Terrorists cornered by Afrin op send coded messages to their base asking for help
Turkey’s Operation Olive Branch, conducted jointly with the Free Syrian Army (FSA), has thwarted the Kurdistan Workers’ Party’s (PKK) 30 year terror plan. The terrorist organizations plans to reach the Mediterranean through the Amanos Mountains has been stymied. The terrorists martyred many soldiers, police and civilians by infiltrating the Amanos Mountains via Afrin.
As the Turkish Armed Forces (TAF) advance as part of Operation Olive Branch and clear Afrin, the terrorists are being cornered. The terrorists who are stuck in the Hatay and Osmaniye countryside, located near Turkey’s southern border, are trapped as they cannot move into Afrin.

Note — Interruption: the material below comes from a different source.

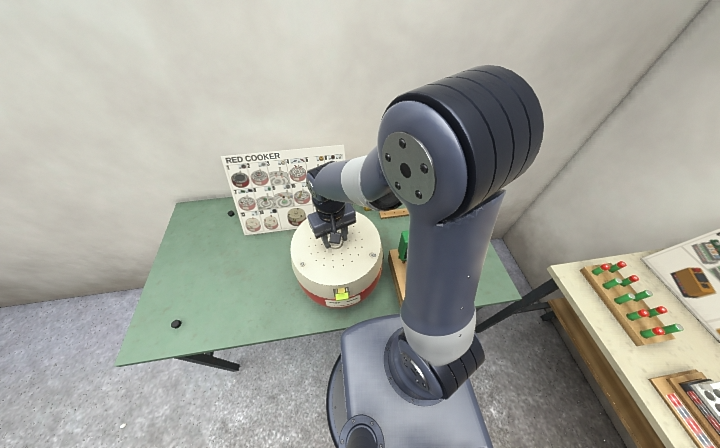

Before the civil war broke out in Syria, the PKK infiltrated the Amanos Mountains through Hatay’s Hassa district. In this way, the terrorists martyred many soldiers, police and civilians in attacks in Hatay, Osmaniye, Gaziantep, Kahramanmaraş, Adıyaman and Malatya.
Once Afrin was occupied by the PKK/YPG, the terrorists spent the summer months infiltrating Turkey’s Hatay’s countryside and conducting attacks and the winter in Syria’s Rajo, Sheikh al-Hadid and Bulbul towns.

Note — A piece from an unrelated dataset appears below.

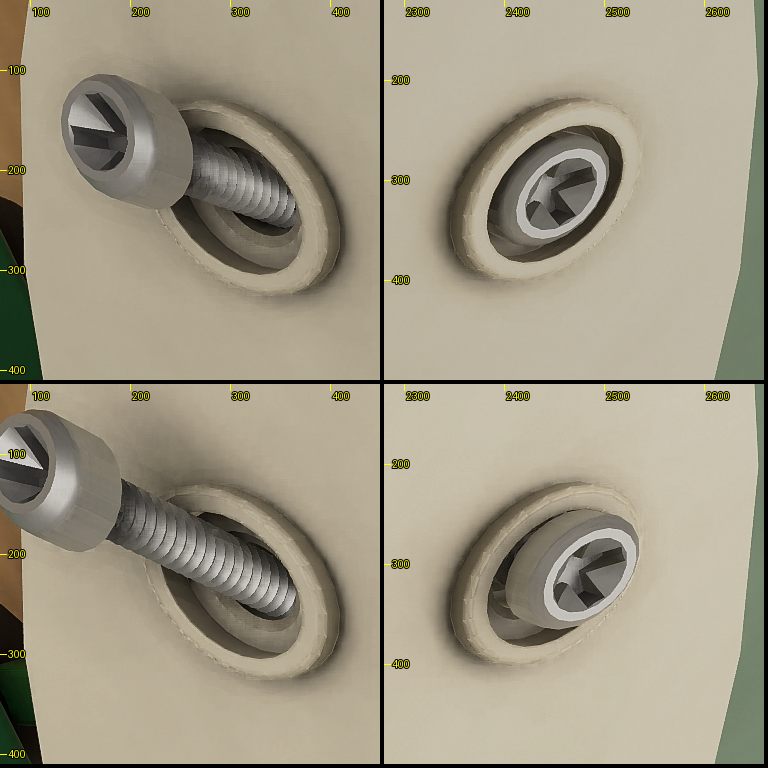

Intelligence units have discovered that 15 terrorists in the Amanos countryside, who could not return to Rajo because of Operation Olive Branch, sent coded messages to Qandil, saying that they were cornered and asking for help.
Northern Iraq’s Qandil Mountains have been a haven for PKK terrorists over the past few decades. Considered as the main base of the PKK, which control checkpoints and entrances to the mountains, the structuring in the area is used for cover and concealment by terrorists.
Operation Olive Branch was initiated on Jan. 20 in Afrin to establish security and stability, eliminate PKK/KCK/PYD-YPG and Daesh terrorists, and save locals from their oppression and cruelty.
The operation is being carried out under the framework of Turkey’s rights based on international law, UN Security Council resolutions, its self-defense rights under the UN charter, and respect for Syria's territorial integrity.
The military said it is putting the "utmost importance" on not harming any civilians.
Afrin has been a major hideout for the PYD/PKK since July 2012, when the Assad regime in Syria left the city to the terror group without putting up a fight.
The PKK is listed as a terrorist organization by Turkey, the European Union and the United States. The PKK has been conducting armed violence in the southeastern part of Turkey since 1984. More than 40,000 people, mostly civilians, have been killed in the three-decade long conflict.